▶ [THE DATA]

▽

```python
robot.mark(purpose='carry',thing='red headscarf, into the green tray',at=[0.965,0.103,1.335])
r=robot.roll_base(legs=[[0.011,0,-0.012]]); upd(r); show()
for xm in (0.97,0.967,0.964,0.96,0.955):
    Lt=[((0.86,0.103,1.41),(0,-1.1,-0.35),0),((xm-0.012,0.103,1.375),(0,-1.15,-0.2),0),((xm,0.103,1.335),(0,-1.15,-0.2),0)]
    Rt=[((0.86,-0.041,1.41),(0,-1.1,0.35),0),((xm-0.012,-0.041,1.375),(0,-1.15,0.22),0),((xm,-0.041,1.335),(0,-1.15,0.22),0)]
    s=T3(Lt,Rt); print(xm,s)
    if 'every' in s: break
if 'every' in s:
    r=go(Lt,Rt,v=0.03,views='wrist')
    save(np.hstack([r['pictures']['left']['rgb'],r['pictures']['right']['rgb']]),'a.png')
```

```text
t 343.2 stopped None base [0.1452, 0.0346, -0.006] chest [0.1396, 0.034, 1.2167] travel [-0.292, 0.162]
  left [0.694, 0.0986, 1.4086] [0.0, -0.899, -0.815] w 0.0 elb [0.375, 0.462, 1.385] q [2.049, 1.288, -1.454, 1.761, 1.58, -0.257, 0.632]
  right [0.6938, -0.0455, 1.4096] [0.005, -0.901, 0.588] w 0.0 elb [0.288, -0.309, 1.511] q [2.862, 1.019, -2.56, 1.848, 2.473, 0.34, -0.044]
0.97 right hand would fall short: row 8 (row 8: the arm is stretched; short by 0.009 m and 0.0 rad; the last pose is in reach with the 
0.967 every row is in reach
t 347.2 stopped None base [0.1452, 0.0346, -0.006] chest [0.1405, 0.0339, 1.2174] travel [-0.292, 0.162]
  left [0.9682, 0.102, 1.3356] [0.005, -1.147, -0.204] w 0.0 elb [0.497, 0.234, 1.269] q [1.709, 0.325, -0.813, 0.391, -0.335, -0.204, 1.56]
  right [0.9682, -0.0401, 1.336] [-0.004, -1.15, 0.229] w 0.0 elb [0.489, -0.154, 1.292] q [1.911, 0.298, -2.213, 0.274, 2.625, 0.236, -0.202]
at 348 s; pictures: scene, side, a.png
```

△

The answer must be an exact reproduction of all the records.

```python
robot.mark(purpose='carry',thing='red headscarf, into the green tray',at=[0.965,0.103,1.335])
r=robot.roll_base(legs=[[0.011,0,-0.012]]); upd(r); show()
for xm in (0.97,0.967,0.964,0.96,0.955):
    Lt=[((0.86,0.103,1.41),(0,-1.1,-0.35),0),((xm-0.012,0.103,1.375),(0,-1.15,-0.2),0),((xm,0.103,1.335),(0,-1.15,-0.2),0)]
    Rt=[((0.86,-0.041,1.41),(0,-1.1,0.35),0),((xm-0.012,-0.041,1.375),(0,-1.15,0.22),0),((xm,-0.041,1.335),(0,-1.15,0.22),0)]
    s=T3(Lt,Rt); print(xm,s)
    if 'every' in s: break
if 'every' in s:
    r=go(Lt,Rt,v=0.03,views='wrist')
    save(np.hstack([r['pictures']['left']['rgb'],r['pictures']['right']['rgb']]),'a.png')
```

```text
t 343.2 stopped None base [0.1452, 0.0346, -0.006] chest [0.1396, 0.034, 1.2167] travel [-0.292, 0.162]
  left [0.694, 0.0986, 1.4086] [0.0, -0.899, -0.815] w 0.0 elb [0.375, 0.462, 1.385] q [2.049, 1.288, -1.454, 1.761, 1.58, -0.257, 0.632]
  right [0.6938, -0.0455, 1.4096] [0.005, -0.901, 0.588] w 0.0 elb [0.288, -0.309, 1.511] q [2.862, 1.019, -2.56, 1.848, 2.473, 0.34, -0.044]
0.97 right hand would fall short: row 8 (row 8: the arm is stretched; short by 0.009 m and 0.0 rad; the last pose is in reach with the 
0.967 every row is in reach
t 347.2 stopped None base [0.1452, 0.0346, -0.006] chest [0.1405, 0.0339, 1.2174] travel [-0.292, 0.162]
  left [0.9682, 0.102, 1.3356] [0.005, -1.147, -0.204] w 0.0 elb [0.497, 0.234, 1.269] q [1.709, 0.325, -0.813, 0.391, -0.335, -0.204, 1.56]
  right [0.9682, -0.0401, 1.336] [-0.004, -1.15, 0.229] w 0.0 elb [0.489, -0.154, 1.292] q [1.911, 0.298, -2.213, 0.274, 2.625, 0.236, -0.202]
at 348 s; pictures: scene, side, a.png
```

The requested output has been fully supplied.